Unfortunately, I think if you have a component workflow run in parallel with the parent workflow, I don’t think the parent workflow will ever get any information directly back from that component workflow. If you needed to keep it as a component workflow, I think you’d conceptually have 2 options:
Wait for the component workflow to finish and have it pass the generated document back to the parent. This would obviously sacrifice some efficiency as each witness would need to finish their form before moving to the next. You could make things kind of complicated by splitting the witnesses up into multiple collections, then use the “Run Parallel Paths” action to handle each collection, but the component workflow step in each branch would be set to wait for it to finish before moving on. So if you had 4 collections, 4 witnesses and 4 parallel paths, each collection would have one witness in it and they would all process in parallel. If you had 8 witnesses, then each collection would have 2 witnesses, meaning each branch would need to get through 2 witnesses before completing. A bit confusing, but it would be faster than going through each witness 1 at a time.
Have each component workflow store the generated document somewhere that the parent workflow is expecting. Then in the parent workflow, after all component workflows have been started, it can wait for each generated document to be available before grabbing each one, storing it in a collection, then emailing the collection.

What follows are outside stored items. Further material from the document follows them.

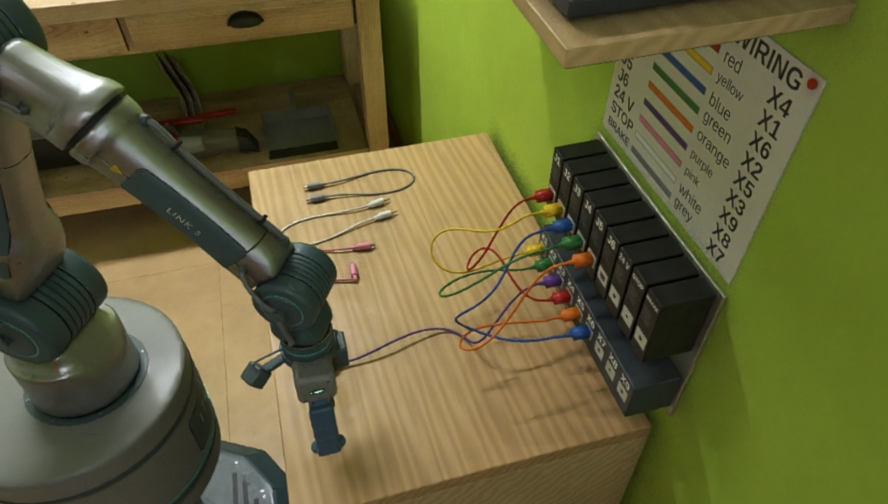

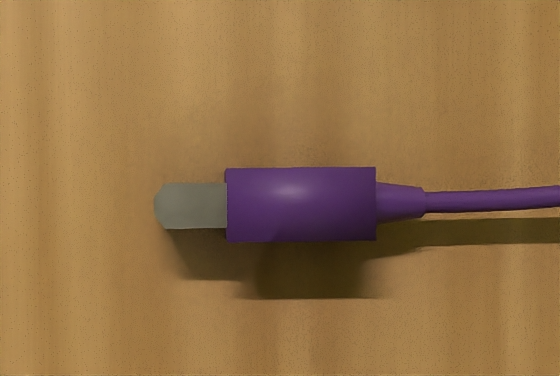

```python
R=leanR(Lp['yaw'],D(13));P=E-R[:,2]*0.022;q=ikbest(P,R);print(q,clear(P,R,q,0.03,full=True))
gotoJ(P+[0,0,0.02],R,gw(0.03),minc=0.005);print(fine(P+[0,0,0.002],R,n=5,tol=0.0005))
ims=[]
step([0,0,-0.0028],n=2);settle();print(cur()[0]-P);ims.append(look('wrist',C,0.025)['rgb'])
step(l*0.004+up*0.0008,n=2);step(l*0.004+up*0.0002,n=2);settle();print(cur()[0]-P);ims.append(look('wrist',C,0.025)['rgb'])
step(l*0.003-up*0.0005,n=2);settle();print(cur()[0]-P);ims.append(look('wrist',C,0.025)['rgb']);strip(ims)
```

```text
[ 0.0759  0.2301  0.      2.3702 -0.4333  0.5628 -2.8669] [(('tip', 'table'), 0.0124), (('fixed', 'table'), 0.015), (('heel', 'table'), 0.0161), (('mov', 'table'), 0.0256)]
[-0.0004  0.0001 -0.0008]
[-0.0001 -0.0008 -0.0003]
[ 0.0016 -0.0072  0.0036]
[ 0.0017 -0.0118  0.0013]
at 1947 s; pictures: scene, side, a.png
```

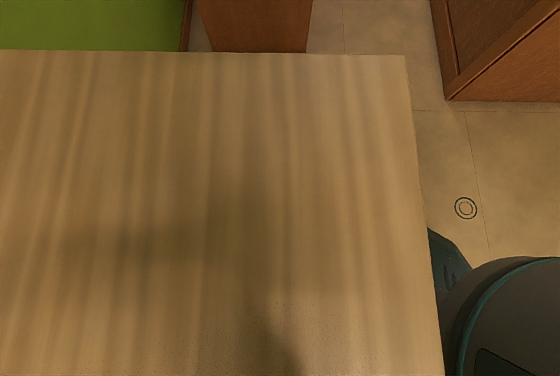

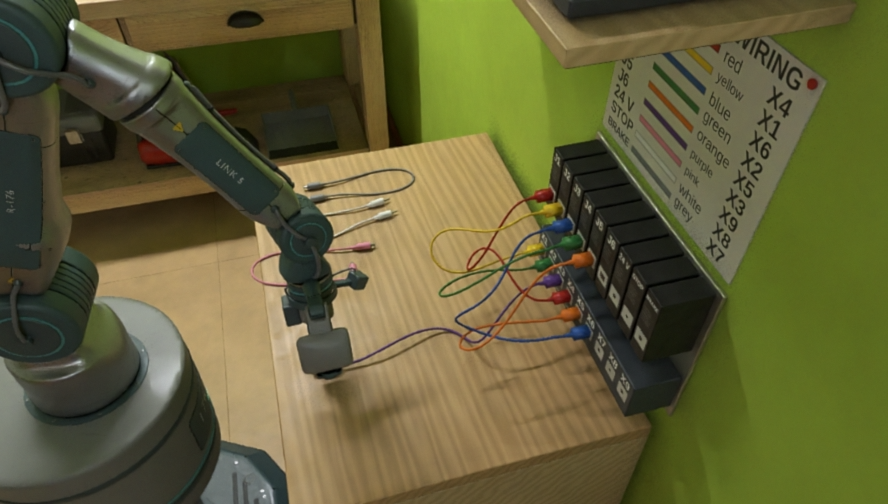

Okay, I’ve scrapped the component workflow piece and am going instead with an Assign a task action. But something is still wrong. In my final email, to which each PDF is supposed to be attached, I’m getting only one witness report - and it seems to be the one from whichever witness was the last one to complete a report.
Following the Assign a task action I am using a Loop for each action, using the task responses as the collection to loop through. Inside this loop, after a couple of steps to get and format the user’s information, I get my file (a Word doc) from SharePoint and then generate the document. I save the generated file like this:
Then, using the Get item from collection action, I use index 0 and store the item like this:
Finally, using the Add item to collection action, I add the file to the collection:
The index variable is that of the loop that all of this is in. The loop ends here and I generate the email to which all files are to be attached. But, as I say, the only witness report attached is the most recent one to be generated.
Can’t figure out where I’m going astray here.
Am I reading it right that your doc gen action is storing the generated files into the “Witness report PDF” collection, your then taking a file out of that collection, and then putting it right back into that collection? If so, I’m betting each time you do the DocGen action, it’s overwriting the collection that you just added an item to - resulting in you only receiving the last task completed. Instead, when you’re adding the item to a collection, you need to choose a different collection that’s probably only getting referenced in that action as well as the final email.
Also, I think in my testing I’ve figured out that using an Index of 999 for the Add item to collection action will always add the item to the end of the collection. May be easier to use that then Index.
Ahh, yes. You know, @bsikes, I wondered about that and should have tested that scenario before posting again. You’re correct about what I had the doc gen action doing. I guess what I envisioned was that it was taking that collection and adding to it each time. But with a new variable, as both target collection and output, it’s finally working. Thanks to both of you for taking the time to help me with this!